Bankman I N, Thakor N V
Department of Biomedical Engineering, Johns Hopkins School of Medicine, Baltimore, MD 21205.
Med Biol Eng Comput. 1990 Nov;28(6):544-9. doi: 10.1007/BF02442605.
A weighted filter for noise reduction in nonrecurrent step signals where adaptive filtering cannot be applied is described. An optimal correction of a conventional finite impulse response (FIR) filter is achieved by using a priori knowledge of noise variance and a continuous estimation of the error signal's power. The weighted filter provides an optimal compromise between noise filtering and distortionless tracking.

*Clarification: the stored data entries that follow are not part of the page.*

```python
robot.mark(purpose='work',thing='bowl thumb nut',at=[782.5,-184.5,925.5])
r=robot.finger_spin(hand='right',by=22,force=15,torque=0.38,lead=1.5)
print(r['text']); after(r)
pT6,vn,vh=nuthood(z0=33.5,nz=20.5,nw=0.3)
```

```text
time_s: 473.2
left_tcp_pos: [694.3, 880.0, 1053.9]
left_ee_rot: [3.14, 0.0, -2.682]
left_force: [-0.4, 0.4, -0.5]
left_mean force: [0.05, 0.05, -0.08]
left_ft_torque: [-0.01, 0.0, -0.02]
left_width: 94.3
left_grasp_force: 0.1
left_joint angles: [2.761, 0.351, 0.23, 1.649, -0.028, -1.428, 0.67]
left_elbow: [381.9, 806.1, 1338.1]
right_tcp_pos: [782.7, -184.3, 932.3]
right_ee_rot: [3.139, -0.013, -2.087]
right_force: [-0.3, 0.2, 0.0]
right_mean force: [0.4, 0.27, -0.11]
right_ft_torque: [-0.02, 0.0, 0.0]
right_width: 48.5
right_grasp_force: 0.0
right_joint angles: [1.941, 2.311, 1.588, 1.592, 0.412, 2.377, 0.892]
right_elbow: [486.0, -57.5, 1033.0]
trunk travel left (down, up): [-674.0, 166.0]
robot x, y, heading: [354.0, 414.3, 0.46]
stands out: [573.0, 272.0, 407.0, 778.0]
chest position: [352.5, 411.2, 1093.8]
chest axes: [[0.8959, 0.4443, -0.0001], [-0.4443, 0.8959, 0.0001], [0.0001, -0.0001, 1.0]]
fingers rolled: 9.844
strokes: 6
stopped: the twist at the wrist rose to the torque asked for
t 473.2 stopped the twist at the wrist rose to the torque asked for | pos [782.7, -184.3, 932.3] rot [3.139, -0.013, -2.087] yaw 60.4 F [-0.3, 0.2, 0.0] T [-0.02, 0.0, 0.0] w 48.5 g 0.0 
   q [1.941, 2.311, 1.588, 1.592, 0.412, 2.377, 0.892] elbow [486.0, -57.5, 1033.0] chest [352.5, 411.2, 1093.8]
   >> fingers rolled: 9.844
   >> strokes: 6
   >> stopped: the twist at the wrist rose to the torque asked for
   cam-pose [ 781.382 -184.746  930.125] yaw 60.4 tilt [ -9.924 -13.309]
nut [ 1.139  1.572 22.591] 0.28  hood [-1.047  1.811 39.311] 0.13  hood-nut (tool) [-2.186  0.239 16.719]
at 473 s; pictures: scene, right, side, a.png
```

The prior knowledge required is that of the noise power and the lowest frequency in the noise spectrum. Application of the weighted filter to the saccadic electro-oculogram (EOG) results in better estimations of saccade duration and velocity.
本文描述了一种用于非递归阶跃信号降噪的加权滤波器,该信号无法应用自适应滤波。通过使用噪声方差的先验知识和误差信号功率的连续估计,实现了对传统有限脉冲响应(FIR)滤波器的最优校正。加权滤波器在噪声滤波和无失真跟踪之间提供了最优折衷。所需的先验知识是噪声功率和噪声频谱中的最低频率。将加权滤波器应用于眼跳电图(EOG)可更好地估计眼跳持续时间和速度。